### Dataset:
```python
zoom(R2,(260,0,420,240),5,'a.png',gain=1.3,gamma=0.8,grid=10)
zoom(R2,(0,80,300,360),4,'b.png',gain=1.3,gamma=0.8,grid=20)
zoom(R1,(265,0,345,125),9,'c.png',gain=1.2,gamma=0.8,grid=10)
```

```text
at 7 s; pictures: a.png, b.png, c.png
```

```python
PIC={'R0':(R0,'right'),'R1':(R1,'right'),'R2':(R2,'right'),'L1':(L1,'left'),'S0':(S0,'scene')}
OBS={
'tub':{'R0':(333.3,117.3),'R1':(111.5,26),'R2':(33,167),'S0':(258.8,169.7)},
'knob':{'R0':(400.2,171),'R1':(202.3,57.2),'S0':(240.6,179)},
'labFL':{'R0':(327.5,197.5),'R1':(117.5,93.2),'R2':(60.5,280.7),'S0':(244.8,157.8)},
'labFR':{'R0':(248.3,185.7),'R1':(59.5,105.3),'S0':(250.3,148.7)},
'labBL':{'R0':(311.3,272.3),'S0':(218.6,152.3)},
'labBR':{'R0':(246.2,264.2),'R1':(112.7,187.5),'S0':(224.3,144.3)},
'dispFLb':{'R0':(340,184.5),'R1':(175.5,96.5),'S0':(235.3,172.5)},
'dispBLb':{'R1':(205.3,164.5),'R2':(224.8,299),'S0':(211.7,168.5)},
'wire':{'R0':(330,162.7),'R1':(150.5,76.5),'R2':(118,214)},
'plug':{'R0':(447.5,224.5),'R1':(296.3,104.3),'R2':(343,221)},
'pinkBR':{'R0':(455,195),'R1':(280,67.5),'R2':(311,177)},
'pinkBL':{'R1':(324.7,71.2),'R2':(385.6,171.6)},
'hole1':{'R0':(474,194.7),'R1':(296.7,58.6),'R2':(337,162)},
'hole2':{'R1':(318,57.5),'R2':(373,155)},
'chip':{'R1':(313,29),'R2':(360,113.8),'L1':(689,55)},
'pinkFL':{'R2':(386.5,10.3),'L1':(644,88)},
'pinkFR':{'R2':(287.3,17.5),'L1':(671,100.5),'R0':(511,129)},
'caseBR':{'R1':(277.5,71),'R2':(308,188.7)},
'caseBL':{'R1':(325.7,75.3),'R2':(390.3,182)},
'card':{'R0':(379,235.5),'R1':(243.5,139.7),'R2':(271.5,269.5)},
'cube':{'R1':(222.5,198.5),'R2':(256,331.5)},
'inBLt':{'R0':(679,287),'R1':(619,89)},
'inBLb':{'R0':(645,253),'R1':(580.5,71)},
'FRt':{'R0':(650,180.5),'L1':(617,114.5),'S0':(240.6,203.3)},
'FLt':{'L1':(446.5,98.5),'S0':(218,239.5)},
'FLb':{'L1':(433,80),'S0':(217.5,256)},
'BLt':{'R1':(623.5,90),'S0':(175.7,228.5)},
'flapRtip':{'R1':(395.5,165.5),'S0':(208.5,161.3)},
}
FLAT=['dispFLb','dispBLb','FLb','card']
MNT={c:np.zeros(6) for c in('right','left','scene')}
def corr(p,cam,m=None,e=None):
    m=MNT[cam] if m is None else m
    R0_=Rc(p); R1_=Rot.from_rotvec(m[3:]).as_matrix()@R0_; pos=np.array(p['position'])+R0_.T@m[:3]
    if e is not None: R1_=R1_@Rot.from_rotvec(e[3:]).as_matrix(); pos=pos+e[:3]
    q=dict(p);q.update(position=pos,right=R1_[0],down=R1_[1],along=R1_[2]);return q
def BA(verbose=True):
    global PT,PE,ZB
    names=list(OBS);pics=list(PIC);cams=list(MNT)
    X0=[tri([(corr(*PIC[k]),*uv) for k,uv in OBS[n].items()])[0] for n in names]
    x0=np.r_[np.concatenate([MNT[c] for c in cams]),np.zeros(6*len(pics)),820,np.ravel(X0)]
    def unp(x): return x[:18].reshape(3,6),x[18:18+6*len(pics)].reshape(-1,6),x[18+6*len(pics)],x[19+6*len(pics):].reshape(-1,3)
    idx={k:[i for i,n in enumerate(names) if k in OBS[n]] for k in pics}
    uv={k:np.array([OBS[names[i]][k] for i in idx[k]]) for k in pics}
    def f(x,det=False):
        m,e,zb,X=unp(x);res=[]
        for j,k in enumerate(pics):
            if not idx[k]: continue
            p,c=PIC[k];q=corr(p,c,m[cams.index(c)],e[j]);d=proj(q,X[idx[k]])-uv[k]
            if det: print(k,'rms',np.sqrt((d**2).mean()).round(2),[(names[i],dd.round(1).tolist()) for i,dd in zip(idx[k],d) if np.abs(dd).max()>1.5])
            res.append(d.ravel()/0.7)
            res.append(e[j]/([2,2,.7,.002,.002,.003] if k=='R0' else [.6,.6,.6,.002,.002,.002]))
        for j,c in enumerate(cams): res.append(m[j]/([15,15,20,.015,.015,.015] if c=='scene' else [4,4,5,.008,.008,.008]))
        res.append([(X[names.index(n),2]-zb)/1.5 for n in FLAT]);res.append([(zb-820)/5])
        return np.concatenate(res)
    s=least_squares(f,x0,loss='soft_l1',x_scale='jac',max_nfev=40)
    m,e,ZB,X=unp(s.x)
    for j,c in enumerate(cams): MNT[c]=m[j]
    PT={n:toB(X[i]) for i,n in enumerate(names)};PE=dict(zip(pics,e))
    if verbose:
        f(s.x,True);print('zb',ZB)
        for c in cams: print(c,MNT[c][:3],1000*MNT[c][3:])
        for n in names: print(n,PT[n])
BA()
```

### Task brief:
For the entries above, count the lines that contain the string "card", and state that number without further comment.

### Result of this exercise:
2